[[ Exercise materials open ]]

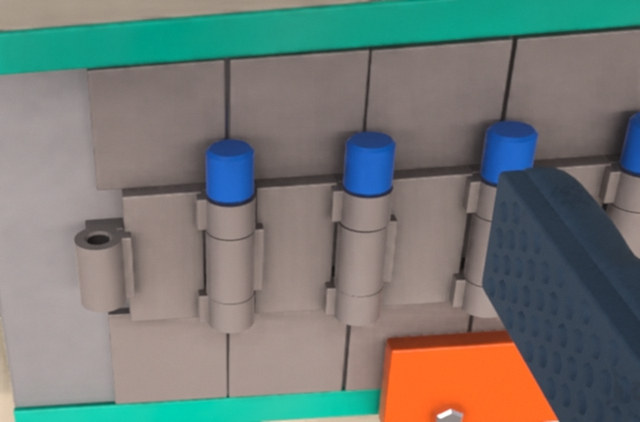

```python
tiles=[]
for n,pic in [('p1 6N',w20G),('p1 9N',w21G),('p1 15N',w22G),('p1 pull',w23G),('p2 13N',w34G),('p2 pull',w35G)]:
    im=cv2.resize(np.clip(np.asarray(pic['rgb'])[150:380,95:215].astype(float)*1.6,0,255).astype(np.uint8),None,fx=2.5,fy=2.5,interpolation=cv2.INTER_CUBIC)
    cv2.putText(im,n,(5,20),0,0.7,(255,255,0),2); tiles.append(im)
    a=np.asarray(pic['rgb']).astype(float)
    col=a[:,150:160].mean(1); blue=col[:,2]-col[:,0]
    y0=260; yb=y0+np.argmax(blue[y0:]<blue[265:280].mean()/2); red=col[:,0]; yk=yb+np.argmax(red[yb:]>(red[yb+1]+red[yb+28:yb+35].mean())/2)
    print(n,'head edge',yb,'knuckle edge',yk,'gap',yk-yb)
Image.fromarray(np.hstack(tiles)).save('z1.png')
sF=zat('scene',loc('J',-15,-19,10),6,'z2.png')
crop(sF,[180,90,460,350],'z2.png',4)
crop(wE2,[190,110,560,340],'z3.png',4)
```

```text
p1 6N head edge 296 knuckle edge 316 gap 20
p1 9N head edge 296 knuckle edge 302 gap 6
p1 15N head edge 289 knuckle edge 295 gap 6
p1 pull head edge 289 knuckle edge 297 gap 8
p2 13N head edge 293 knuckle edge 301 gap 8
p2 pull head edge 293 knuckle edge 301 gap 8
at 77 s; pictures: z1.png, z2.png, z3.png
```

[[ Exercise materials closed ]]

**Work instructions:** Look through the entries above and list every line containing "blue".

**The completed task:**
    col=a[:,150:160].mean(1); blue=col[:,2]-col[:,0]
    y0=260; yb=y0+np.argmax(blue[y0:]<blue[265:280].mean()/2); red=col[:,0]; yk=yb+np.argmax(red[yb:]>(red[yb+1]+red[yb+28:yb+35].mean())/2)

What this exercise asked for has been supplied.